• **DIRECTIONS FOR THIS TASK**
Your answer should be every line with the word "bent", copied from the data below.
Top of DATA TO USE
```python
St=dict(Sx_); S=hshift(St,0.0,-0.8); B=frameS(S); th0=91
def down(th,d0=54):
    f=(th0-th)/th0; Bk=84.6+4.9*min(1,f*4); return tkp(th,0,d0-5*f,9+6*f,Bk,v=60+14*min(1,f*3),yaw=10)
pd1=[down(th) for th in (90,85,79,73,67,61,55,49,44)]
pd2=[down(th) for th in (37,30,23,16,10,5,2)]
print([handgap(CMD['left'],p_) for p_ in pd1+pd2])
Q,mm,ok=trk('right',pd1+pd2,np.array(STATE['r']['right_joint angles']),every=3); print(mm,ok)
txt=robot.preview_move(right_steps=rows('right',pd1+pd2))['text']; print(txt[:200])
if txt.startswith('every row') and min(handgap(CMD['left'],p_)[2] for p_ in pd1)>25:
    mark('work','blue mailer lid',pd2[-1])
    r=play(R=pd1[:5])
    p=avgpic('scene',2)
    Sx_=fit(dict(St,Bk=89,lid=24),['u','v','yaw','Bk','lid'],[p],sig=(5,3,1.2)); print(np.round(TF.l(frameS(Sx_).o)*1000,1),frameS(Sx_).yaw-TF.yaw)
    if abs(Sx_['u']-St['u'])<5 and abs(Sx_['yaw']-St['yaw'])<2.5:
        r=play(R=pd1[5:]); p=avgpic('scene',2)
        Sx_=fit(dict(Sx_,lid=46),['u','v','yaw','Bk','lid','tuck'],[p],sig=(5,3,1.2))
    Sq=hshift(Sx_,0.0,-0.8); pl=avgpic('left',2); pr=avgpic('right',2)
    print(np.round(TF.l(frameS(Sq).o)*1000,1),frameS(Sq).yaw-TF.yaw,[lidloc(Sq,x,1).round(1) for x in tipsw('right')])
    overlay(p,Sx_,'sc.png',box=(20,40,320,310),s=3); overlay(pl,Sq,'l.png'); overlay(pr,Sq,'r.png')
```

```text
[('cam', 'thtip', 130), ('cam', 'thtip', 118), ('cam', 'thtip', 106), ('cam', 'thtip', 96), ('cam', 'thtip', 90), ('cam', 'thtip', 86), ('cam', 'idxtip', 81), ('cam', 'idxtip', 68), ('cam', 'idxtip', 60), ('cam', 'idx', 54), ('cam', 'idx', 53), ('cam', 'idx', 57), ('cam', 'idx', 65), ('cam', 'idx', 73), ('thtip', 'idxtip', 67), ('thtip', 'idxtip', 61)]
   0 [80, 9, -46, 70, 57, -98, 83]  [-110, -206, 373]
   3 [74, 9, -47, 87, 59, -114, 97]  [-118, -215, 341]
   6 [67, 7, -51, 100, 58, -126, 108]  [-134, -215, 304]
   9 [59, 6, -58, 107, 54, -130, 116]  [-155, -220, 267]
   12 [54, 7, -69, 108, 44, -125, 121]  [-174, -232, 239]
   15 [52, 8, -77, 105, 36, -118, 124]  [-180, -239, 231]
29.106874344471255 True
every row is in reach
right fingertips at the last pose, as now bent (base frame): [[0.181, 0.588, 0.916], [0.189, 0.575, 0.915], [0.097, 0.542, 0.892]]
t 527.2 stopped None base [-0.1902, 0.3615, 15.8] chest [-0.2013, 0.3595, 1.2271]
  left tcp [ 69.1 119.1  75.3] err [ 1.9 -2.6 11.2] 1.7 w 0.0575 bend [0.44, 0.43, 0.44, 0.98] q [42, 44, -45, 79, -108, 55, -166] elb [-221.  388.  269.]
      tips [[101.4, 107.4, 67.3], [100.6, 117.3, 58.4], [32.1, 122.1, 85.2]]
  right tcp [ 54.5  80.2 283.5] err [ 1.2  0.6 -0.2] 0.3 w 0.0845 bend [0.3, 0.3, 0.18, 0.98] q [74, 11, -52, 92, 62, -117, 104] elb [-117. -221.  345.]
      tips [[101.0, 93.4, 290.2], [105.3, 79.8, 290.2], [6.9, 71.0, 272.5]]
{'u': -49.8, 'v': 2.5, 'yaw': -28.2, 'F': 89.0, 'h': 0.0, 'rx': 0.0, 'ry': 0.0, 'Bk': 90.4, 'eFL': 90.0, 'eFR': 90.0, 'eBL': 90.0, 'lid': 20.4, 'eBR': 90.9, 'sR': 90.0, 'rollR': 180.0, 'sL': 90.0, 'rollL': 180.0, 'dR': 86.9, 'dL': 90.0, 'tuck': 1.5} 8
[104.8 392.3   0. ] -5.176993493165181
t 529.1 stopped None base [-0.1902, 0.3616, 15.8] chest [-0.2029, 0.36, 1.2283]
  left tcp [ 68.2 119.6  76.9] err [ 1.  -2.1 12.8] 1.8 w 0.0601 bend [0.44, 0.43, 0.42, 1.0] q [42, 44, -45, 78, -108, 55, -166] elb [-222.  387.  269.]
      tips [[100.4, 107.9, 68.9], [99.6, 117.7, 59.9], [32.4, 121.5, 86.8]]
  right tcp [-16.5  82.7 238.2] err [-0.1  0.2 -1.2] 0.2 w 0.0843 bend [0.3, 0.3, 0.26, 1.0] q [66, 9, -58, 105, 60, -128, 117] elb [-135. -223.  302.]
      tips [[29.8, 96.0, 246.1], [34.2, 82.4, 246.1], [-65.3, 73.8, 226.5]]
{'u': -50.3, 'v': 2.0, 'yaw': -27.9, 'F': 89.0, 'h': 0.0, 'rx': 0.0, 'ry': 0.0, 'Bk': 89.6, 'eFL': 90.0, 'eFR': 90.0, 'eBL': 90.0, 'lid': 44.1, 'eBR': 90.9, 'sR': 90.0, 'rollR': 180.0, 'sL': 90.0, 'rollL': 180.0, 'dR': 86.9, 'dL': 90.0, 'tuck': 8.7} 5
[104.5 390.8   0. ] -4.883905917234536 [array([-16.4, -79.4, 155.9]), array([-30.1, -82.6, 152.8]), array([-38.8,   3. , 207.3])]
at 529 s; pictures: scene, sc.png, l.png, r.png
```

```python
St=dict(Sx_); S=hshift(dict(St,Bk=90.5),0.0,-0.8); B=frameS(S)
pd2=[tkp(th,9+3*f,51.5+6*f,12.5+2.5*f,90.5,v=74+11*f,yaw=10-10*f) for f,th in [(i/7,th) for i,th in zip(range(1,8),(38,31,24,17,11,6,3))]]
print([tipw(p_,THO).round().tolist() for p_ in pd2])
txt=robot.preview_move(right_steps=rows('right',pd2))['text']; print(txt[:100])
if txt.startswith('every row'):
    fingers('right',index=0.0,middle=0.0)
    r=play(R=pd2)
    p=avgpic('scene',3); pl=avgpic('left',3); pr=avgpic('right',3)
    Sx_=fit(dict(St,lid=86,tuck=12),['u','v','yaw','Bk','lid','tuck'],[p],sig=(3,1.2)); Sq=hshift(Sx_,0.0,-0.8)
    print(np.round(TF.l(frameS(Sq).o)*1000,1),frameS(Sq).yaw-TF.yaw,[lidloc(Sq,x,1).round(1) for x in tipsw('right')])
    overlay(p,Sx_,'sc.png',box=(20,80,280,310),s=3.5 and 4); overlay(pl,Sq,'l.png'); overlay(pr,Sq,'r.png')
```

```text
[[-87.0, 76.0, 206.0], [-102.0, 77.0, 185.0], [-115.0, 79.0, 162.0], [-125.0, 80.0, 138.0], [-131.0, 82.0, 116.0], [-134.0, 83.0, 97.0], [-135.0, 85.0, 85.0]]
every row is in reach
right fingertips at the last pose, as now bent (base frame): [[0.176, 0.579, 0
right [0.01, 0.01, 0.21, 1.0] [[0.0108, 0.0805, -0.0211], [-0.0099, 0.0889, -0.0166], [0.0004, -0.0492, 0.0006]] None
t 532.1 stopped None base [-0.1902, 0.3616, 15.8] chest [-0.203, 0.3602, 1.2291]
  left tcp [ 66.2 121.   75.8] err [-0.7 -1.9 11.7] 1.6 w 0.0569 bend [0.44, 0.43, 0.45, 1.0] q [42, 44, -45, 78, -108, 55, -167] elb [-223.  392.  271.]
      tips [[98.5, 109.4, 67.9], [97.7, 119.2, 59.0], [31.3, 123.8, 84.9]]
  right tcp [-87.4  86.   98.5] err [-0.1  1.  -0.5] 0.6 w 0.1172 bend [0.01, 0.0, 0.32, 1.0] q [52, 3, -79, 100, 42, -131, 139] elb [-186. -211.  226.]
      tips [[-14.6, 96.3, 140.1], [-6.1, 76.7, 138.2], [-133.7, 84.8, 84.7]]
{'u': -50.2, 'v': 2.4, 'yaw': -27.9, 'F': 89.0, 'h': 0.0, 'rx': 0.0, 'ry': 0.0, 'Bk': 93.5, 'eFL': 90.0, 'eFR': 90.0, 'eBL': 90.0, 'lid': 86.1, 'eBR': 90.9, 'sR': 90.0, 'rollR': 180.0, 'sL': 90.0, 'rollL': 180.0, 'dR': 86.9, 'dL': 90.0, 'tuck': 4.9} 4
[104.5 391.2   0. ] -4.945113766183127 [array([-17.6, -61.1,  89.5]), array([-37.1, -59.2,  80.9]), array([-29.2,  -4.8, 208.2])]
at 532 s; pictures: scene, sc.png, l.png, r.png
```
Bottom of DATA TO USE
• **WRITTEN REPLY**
right fingertips at the last pose, as now bent (base frame): [[0.181, 0.588, 0.916], [0.189, 0.575, 0.915], [0.097, 0.542, 0.892]]
right fingertips at the last pose, as now bent (base frame): [[0.176, 0.579, 0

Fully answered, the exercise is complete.